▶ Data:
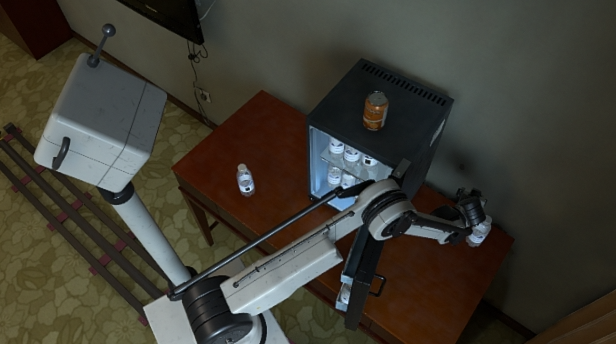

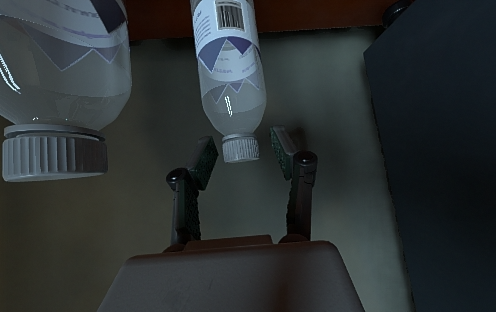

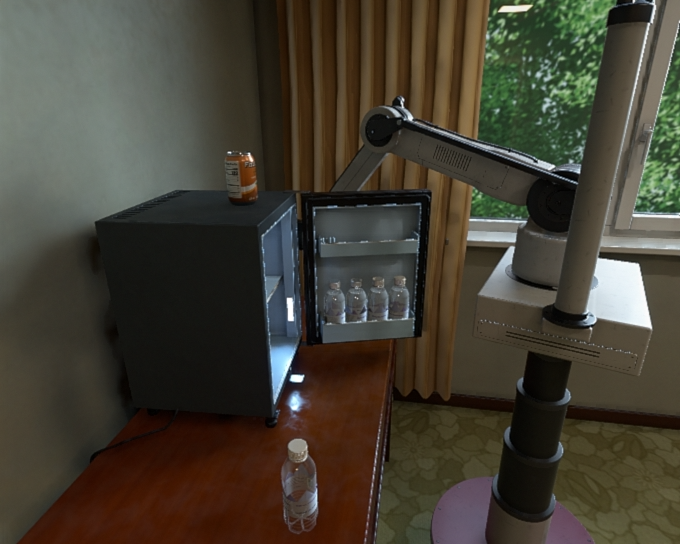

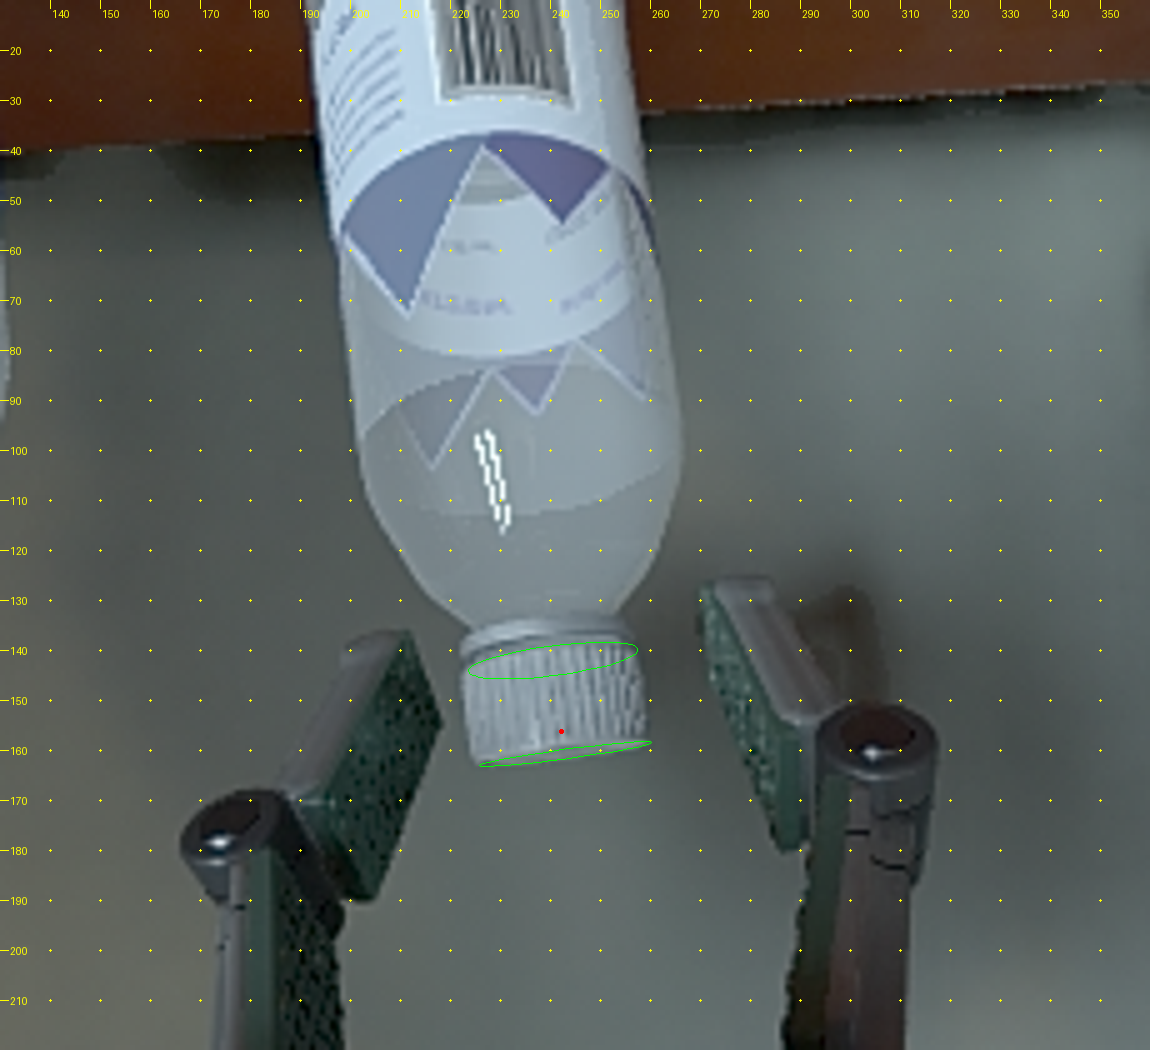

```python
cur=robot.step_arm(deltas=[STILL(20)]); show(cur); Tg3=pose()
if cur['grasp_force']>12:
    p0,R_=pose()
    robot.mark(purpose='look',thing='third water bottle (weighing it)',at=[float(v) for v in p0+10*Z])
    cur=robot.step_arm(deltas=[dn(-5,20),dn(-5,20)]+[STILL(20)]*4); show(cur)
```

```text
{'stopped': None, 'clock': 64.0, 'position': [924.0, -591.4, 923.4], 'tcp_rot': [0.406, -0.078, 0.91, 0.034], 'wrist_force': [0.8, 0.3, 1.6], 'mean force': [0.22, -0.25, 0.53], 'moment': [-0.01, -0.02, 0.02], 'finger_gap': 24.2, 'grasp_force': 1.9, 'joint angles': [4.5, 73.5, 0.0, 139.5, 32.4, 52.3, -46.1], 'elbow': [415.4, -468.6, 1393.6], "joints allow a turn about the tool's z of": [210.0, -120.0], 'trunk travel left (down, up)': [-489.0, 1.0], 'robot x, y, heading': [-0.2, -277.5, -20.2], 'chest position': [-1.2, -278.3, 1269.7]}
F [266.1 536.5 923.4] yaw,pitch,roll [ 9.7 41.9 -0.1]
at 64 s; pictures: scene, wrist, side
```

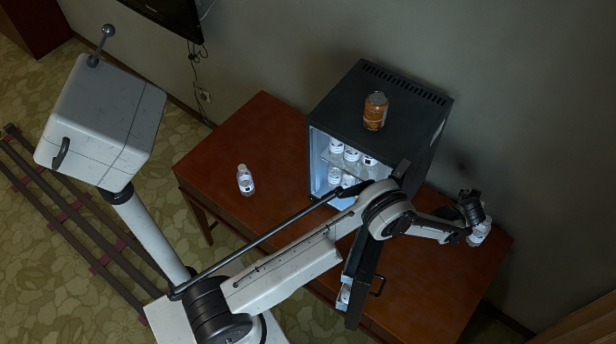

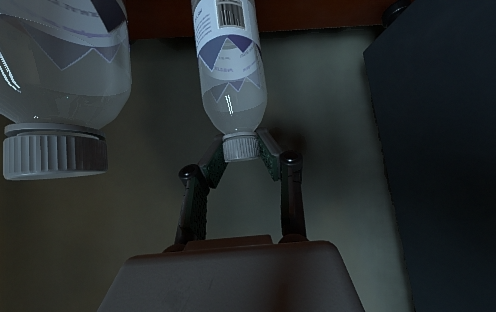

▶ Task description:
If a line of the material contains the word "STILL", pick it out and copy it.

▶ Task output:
cur=robot.step_arm(deltas=[STILL(20)]); show(cur); Tg3=pose()
    cur=robot.step_arm(deltas=[dn(-5,20),dn(-5,20)]+[STILL(20)]*4); show(cur)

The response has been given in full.